5.4 Lead Time Reduction Program. TAEC and M-Systems will meet periodically to discuss options which both parties can implement to effect reductions in Lead Times to allow improved flexibility in ordering and delivery. The agenda for each meeting will include identification of such options, schedules for determination of associated cost and schedules for implementation.
6. DELIVERY, CARRIER, AND RISK OF LOSS
6.1 Carrier; Risk of Loss. TAEC shall use the Preferred Carriers for Delivery. If no carrier is designated by M-Systems, TAEC will select a common carrier at its discretion.

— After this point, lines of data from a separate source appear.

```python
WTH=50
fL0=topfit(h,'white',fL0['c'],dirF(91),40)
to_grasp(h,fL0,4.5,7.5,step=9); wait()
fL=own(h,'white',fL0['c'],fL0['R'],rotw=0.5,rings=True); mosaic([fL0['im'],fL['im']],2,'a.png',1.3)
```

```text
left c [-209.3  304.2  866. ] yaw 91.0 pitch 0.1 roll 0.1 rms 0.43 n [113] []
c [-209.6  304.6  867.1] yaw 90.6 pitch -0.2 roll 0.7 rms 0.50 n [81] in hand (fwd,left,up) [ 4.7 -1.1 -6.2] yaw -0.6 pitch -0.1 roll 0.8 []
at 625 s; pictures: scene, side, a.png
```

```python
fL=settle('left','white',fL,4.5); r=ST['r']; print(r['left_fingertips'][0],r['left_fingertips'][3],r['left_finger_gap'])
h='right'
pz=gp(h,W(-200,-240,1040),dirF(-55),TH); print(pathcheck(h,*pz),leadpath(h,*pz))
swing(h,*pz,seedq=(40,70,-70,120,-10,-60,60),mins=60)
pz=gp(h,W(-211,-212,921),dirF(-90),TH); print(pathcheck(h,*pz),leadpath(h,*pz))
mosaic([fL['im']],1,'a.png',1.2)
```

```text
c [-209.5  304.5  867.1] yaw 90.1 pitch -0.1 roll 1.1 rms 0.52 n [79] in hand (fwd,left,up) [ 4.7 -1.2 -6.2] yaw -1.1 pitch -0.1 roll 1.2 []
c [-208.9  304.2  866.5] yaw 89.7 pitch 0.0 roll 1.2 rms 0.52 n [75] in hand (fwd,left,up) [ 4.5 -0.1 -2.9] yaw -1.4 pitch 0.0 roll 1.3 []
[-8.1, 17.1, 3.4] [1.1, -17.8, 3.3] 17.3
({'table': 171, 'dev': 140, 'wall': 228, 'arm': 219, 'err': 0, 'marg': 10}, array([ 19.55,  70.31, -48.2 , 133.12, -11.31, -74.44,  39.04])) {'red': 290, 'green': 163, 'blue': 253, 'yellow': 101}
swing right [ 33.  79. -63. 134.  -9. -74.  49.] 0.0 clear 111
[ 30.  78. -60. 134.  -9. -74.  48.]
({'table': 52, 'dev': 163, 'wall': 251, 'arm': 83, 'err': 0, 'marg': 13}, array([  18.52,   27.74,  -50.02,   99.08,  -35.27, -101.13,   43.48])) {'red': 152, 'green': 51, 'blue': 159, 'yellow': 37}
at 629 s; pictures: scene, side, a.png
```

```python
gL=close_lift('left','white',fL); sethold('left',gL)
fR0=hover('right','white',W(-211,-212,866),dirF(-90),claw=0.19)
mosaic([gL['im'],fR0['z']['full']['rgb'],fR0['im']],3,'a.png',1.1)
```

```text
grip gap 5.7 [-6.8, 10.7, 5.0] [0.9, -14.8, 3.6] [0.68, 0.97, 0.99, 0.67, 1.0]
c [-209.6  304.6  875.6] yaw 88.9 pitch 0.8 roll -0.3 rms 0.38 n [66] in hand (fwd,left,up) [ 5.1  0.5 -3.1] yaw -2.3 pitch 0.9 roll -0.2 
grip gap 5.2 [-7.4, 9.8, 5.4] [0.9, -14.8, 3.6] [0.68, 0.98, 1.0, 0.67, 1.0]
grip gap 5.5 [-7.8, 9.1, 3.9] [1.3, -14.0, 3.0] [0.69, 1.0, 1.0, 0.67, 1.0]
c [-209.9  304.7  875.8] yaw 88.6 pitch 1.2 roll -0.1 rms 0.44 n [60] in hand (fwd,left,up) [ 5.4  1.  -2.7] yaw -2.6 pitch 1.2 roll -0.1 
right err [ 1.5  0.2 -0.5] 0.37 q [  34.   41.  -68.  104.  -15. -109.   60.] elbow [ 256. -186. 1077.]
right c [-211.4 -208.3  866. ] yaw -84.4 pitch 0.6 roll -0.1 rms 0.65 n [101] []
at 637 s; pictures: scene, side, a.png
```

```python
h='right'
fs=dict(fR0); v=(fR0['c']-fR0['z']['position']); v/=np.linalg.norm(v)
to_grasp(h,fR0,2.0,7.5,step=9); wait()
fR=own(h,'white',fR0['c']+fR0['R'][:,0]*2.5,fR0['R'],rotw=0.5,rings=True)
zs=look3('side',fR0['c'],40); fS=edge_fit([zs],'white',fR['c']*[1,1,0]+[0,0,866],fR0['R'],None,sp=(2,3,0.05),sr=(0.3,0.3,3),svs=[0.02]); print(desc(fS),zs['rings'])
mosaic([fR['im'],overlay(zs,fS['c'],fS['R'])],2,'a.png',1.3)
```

Title and risk of loss or damage to the Product will pass to M-Systems upon delivery to the Preferred Carrier, "FOB Shipping Point".
6.2 Delivery Date. TAEC shall Deliver Purchase Order quantities accepted by TAEC to the Delivery Point on or prior to the TAEC Commit delivery date. The TAEC Commit delivery date shall not exceed a 10 (ten) day limit beyond the Lead Time set forth in Exhibit D "Miscellaneous Provisions".
6.3 Failure to Meet Delivery Date. If TAEC fails to meet TAEC`s Commit Delivery schedule on all or any part of any Purchase Order, then M-Systems, without prejudice to any other rights or remedies available to M-Systems under law or otherwise, may terminate such or any part of such Purchase Order and procure from other sources, upon such terms and in such manner as M-Systems may deem appropriate, the Product covered by such Purchase Order and M-Systems` sole liability to TAEC shall be limited to payment for Products Delivered and accepted by M-Systems. TAEC will reimburse M-Systems for the difference in aggregate price between the price of the Products specified in the Purchase Order and the price paid by M-Systems for substituted products purchased by M-Systems pursuant to this Section. With respect to the portion of such Purchase Order not terminated, if any, the unit price will not change and TAEC will otherwise continue performance under this Agreement.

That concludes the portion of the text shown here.